En la política dominicana, la avaricia no se disfraza: se exhibe con descaro. Basta con observar cómo cada peldaño en el aparato estatal se ha convertido en una simple plataforma de despegue para aspiraciones mayores. El asistente quiere ser director, el director quiere ser ministro y el ministro sueña con la banda presidencial.
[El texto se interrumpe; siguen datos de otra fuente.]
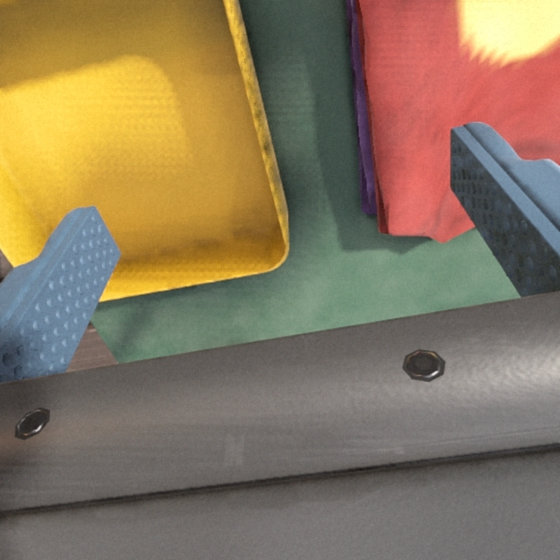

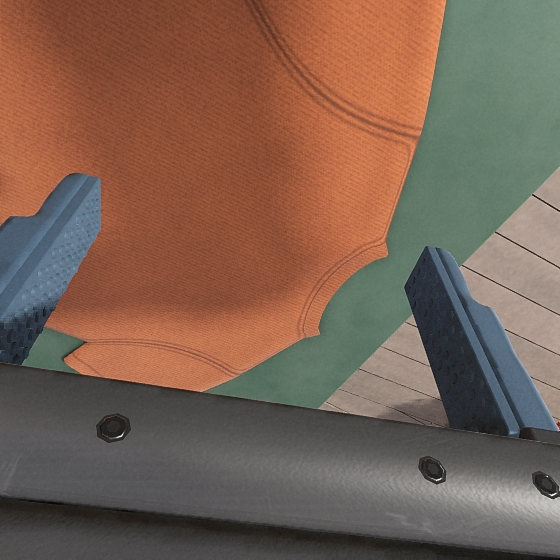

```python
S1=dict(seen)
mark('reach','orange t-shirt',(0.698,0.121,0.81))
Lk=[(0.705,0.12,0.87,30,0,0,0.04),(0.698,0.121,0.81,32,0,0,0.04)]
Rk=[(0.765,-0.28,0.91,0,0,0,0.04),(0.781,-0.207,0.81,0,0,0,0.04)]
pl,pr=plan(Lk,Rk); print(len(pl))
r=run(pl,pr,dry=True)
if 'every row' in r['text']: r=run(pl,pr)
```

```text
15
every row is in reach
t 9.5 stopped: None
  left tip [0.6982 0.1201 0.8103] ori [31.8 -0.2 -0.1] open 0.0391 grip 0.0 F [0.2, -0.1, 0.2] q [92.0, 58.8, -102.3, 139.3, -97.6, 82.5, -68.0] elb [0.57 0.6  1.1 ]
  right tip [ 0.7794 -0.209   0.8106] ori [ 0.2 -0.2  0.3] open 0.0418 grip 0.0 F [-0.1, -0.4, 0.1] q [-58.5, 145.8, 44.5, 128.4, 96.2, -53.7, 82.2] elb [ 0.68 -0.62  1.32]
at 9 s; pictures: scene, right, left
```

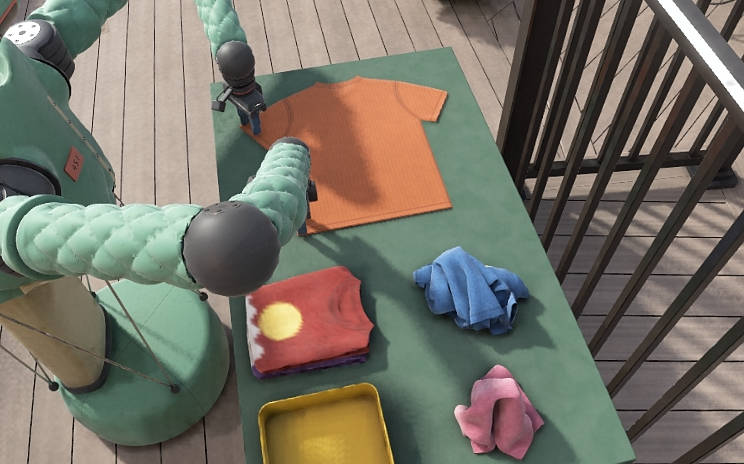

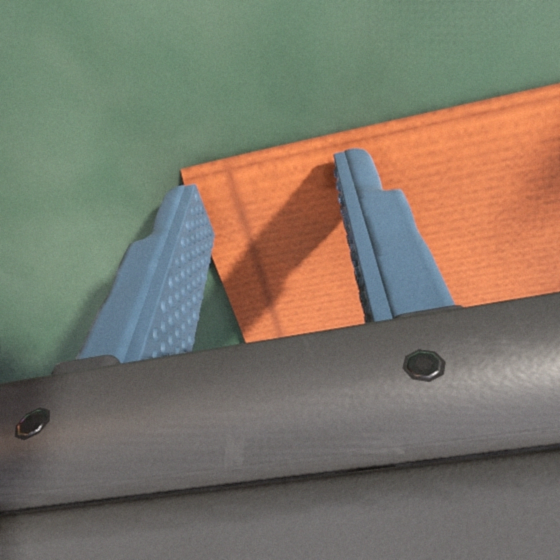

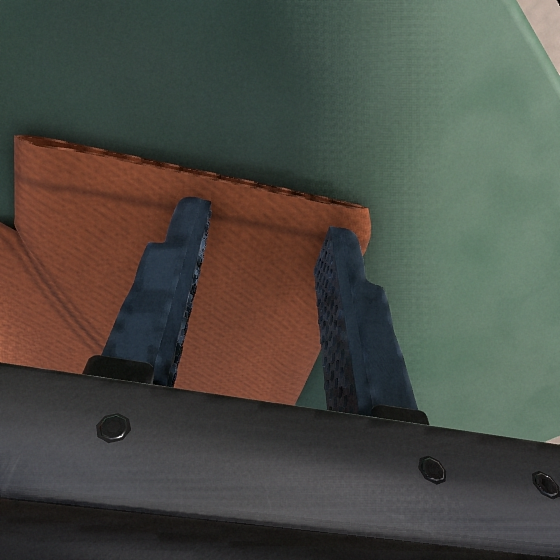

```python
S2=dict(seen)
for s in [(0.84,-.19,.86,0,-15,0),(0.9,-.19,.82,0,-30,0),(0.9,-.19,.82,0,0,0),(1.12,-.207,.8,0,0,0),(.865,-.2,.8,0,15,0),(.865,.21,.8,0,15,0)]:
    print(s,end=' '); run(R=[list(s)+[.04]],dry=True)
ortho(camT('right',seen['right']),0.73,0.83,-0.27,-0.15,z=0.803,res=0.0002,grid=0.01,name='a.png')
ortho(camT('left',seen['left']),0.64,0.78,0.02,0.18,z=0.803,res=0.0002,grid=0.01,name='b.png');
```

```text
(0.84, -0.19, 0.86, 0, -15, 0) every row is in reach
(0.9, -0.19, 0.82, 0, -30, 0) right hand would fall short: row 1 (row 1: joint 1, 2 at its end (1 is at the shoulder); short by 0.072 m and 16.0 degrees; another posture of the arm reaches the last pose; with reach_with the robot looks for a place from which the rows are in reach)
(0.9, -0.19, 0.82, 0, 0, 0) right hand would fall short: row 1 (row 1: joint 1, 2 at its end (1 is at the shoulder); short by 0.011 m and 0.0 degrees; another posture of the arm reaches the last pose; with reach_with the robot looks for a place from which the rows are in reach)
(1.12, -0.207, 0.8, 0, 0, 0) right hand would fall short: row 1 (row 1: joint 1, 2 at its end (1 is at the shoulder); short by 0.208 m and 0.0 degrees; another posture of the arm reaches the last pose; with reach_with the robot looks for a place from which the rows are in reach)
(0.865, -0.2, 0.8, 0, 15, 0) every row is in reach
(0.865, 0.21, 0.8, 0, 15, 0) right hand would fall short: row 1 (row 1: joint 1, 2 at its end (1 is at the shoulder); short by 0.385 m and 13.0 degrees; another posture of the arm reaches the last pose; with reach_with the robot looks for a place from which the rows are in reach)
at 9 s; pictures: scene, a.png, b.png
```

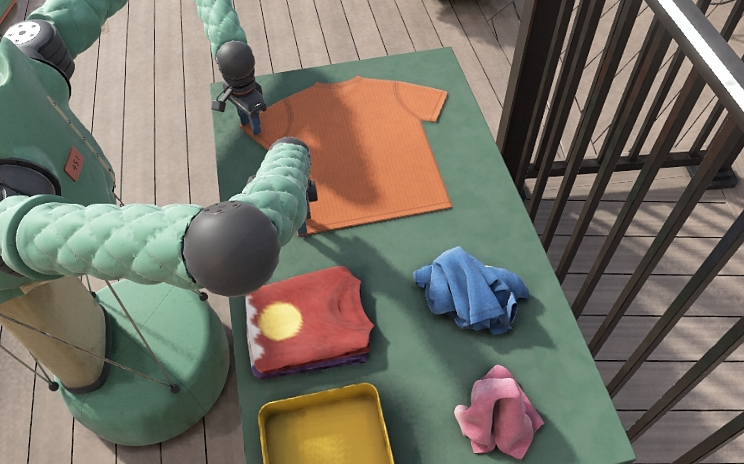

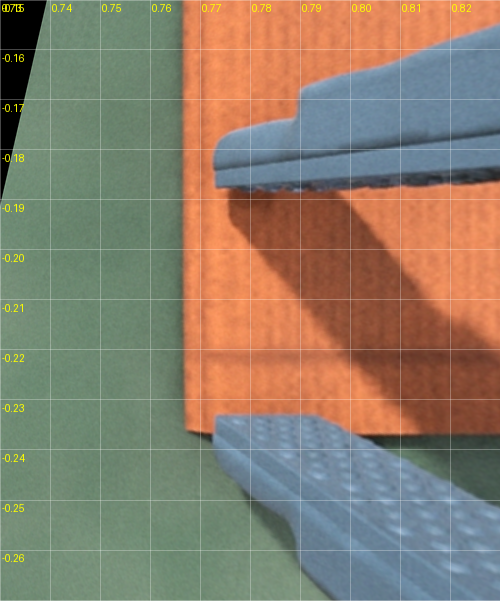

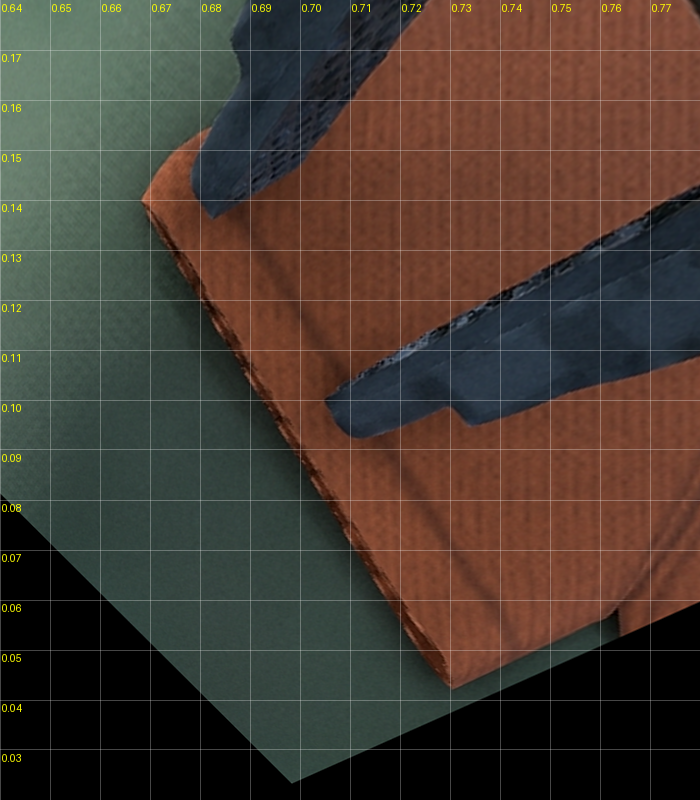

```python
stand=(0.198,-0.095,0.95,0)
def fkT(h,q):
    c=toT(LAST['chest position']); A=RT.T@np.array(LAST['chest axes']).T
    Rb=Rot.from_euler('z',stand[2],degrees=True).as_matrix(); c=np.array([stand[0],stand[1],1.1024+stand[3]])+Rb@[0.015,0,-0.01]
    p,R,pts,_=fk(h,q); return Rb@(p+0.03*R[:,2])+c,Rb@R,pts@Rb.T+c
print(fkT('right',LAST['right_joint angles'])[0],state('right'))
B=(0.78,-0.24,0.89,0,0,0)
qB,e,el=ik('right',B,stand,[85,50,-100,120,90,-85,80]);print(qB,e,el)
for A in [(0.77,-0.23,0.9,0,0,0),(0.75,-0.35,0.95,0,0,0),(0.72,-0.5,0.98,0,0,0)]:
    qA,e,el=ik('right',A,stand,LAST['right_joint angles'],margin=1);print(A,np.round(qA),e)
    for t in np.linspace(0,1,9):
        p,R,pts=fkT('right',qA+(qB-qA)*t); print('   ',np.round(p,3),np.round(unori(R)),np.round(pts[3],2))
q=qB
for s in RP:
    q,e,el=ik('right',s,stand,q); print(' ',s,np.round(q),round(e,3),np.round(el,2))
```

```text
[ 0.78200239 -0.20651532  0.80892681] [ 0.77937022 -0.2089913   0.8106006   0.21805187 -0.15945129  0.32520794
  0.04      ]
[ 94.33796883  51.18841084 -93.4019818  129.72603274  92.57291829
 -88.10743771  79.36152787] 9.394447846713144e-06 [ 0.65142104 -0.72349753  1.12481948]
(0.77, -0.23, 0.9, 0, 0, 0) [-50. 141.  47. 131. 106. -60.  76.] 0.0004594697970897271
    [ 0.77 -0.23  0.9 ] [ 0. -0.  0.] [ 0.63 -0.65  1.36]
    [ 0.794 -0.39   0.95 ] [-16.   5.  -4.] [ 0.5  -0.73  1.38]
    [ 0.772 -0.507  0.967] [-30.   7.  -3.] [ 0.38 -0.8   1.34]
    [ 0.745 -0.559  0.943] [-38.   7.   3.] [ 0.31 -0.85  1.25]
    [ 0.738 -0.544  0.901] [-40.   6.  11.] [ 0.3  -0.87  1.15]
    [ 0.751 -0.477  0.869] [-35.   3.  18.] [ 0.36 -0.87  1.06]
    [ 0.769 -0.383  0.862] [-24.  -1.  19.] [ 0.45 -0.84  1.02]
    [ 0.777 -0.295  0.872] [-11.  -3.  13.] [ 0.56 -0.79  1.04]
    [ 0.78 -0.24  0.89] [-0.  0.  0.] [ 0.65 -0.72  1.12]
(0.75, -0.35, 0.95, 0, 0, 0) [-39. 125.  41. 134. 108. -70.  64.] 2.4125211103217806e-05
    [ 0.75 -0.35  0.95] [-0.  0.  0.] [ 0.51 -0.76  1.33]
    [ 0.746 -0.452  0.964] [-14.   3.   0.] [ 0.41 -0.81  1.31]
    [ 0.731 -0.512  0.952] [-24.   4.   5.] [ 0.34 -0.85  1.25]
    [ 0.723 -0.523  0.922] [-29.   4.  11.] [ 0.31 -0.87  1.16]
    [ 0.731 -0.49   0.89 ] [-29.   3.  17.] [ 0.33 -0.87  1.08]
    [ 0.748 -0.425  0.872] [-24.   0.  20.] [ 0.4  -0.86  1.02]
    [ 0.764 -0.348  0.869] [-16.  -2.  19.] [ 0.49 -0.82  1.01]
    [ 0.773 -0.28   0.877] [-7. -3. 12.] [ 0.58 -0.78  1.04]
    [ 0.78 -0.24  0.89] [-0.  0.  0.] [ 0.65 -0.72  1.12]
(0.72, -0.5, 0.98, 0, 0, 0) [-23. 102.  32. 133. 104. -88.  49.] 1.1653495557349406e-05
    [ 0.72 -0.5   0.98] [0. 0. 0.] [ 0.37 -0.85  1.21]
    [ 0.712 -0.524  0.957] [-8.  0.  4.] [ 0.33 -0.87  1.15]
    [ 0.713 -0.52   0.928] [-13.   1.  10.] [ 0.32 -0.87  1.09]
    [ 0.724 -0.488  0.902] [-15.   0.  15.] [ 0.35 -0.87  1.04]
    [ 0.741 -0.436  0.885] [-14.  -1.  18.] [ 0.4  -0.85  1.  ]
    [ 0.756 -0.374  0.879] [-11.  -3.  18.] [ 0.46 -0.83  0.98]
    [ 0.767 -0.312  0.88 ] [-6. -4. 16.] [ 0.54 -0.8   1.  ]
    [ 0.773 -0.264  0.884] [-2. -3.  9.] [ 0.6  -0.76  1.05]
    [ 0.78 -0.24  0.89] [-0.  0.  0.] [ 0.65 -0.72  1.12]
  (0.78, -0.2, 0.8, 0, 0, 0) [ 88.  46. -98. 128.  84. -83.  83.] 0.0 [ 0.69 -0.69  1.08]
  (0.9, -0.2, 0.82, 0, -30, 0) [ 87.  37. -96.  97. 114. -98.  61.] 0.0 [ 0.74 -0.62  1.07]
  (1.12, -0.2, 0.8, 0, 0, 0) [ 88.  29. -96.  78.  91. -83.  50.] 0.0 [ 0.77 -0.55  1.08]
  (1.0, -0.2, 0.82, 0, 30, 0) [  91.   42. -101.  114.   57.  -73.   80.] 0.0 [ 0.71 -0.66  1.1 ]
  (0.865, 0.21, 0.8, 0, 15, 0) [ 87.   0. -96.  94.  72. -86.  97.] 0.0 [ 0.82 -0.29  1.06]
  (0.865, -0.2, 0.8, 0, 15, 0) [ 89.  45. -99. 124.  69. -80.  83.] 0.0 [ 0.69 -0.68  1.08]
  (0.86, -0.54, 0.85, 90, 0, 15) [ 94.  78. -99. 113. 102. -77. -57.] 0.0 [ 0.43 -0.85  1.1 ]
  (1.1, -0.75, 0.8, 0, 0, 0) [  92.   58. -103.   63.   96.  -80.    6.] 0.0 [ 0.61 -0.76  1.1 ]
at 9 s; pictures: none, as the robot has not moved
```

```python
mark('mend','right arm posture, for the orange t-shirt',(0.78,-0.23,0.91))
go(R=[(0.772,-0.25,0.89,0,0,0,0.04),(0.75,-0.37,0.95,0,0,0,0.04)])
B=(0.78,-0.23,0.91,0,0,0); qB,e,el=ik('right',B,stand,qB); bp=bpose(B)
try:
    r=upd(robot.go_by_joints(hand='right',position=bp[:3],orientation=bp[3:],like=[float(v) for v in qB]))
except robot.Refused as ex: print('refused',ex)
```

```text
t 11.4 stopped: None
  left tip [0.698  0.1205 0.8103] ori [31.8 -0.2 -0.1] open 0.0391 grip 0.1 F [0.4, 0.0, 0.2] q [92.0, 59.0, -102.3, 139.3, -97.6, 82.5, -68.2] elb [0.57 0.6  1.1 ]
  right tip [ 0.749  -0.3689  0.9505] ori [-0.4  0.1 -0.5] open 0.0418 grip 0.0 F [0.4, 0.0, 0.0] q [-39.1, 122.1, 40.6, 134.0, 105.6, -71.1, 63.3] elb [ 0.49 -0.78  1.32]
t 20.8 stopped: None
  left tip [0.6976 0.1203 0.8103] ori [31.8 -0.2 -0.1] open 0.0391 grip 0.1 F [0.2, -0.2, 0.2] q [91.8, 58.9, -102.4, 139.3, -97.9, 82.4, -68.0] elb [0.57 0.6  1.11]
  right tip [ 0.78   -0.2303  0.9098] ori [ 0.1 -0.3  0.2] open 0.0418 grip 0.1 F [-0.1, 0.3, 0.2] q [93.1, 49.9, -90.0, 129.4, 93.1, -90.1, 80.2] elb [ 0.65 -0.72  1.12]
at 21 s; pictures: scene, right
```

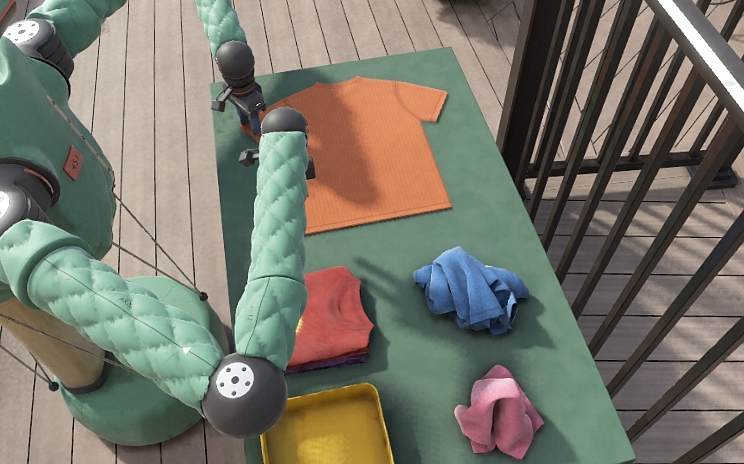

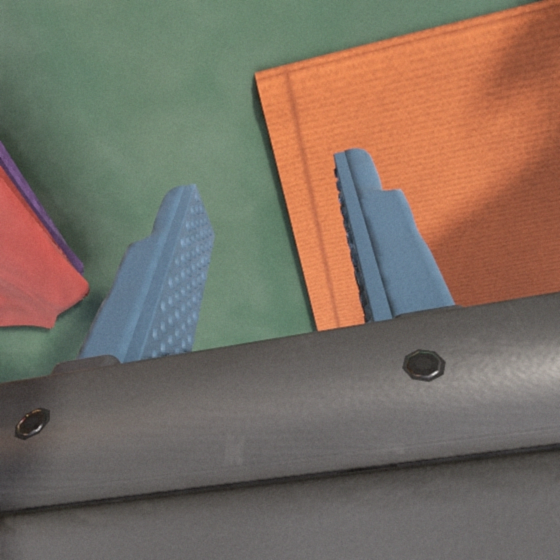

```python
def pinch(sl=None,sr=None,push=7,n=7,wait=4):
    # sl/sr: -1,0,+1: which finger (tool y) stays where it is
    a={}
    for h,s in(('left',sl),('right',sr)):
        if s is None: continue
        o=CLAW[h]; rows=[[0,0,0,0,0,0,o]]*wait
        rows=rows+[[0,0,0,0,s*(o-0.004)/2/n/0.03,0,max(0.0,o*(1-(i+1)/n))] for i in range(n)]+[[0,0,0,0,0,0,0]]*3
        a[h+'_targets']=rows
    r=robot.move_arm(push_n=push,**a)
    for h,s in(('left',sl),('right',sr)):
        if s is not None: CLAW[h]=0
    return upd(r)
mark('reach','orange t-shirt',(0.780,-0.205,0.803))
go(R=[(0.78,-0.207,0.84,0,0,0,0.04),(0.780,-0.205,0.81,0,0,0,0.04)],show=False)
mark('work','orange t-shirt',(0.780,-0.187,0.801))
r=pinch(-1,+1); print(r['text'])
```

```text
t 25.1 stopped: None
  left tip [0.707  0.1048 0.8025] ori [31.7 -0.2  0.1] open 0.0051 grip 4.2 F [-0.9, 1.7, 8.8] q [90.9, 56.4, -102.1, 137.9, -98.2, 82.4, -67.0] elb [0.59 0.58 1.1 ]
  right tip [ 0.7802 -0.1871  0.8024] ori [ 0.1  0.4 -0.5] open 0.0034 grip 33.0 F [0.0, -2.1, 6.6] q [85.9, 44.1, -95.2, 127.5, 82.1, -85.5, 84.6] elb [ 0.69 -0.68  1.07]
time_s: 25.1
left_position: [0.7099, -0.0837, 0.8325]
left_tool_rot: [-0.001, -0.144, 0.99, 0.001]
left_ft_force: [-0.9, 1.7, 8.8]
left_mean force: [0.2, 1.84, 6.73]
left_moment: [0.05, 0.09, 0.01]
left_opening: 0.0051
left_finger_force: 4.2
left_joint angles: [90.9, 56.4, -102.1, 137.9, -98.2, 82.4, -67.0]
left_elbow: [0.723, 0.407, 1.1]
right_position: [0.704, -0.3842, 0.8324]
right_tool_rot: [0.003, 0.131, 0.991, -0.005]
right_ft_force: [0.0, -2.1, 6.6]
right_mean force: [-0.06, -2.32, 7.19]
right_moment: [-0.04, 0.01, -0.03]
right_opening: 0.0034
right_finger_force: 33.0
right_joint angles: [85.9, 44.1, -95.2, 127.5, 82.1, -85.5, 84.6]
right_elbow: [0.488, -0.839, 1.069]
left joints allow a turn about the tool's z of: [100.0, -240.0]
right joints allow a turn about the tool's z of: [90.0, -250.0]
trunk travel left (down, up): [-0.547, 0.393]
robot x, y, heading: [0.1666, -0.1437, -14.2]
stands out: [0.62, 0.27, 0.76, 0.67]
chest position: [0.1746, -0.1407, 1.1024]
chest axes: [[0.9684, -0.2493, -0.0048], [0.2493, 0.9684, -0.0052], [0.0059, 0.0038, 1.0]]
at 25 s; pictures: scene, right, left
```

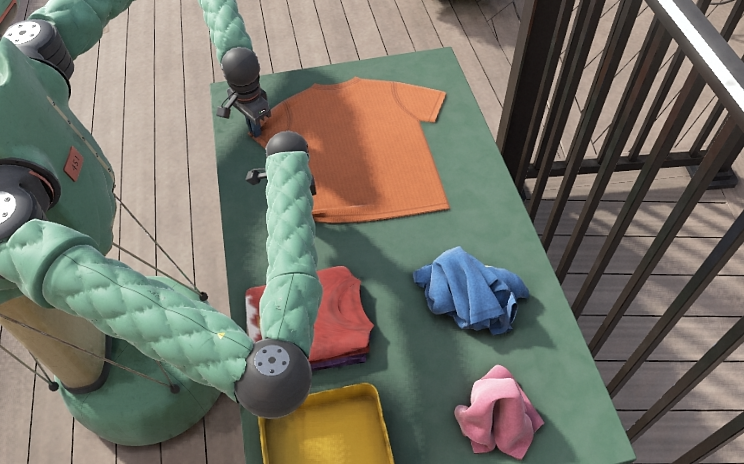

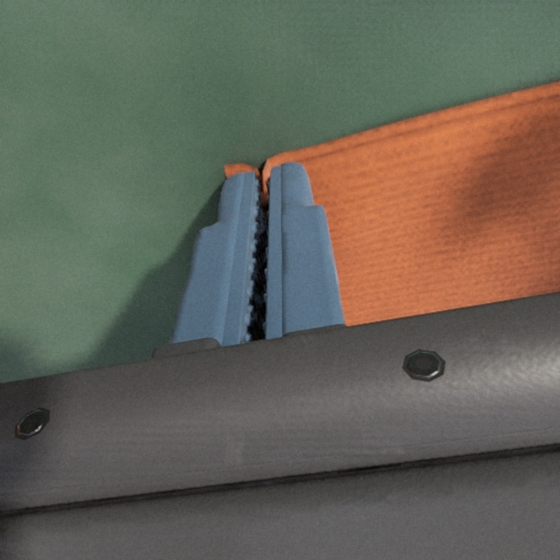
No se trata de vocación de servicio, sino de una competencia feroz por acumular poder, privilegios y presupuesto.
Este fenómeno revela un sistema donde las funciones públicas han sido vaciadas de su sentido original. Ya no se persigue la eficiencia institucional ni el bienestar colectivo, sino la proyección personal. Cada cargo es una campaña en pausa, una ficha de negociación, una oportunidad para el clientelismo. Y cuando el mérito no basta, la lealtad partidaria y la adulación al jefe se convierten en atajos efectivos.
Lo más preocupante es que esta cadena de ambiciones no se sustenta en resultados, sino en relaciones. No importa si el hospital no tiene insumos, si la escuela está en ruinas o si la comunidad sigue sin agua potable. Lo importante es que el funcionario tenga un buen discurso, un padrino político y presencia constante en redes sociales. Así se construyen las carreras políticas en nuestro país.
Mientras tanto, la ciudadanía observa, descreída y agotada. Porque entiende que muchos de los que hoy exigen confianza, mañana estarán en otra institución, vendiendo otra promesa, cultivando otra ambición. En este escenario, la política se vuelve un juego de sillas donde siempre ganan los mismos, y el servicio público se reduce a una escenografía para la autopromoción.
Hasta que no cambiemos esa cultura —la del “yo quiero subir”, en lugar del “yo quiero servir”— seguiremos atrapados en un sistema donde el hambre de poder se disfraza de liderazgo, y donde la avaricia no es un defecto, sino una estrategia de ascenso.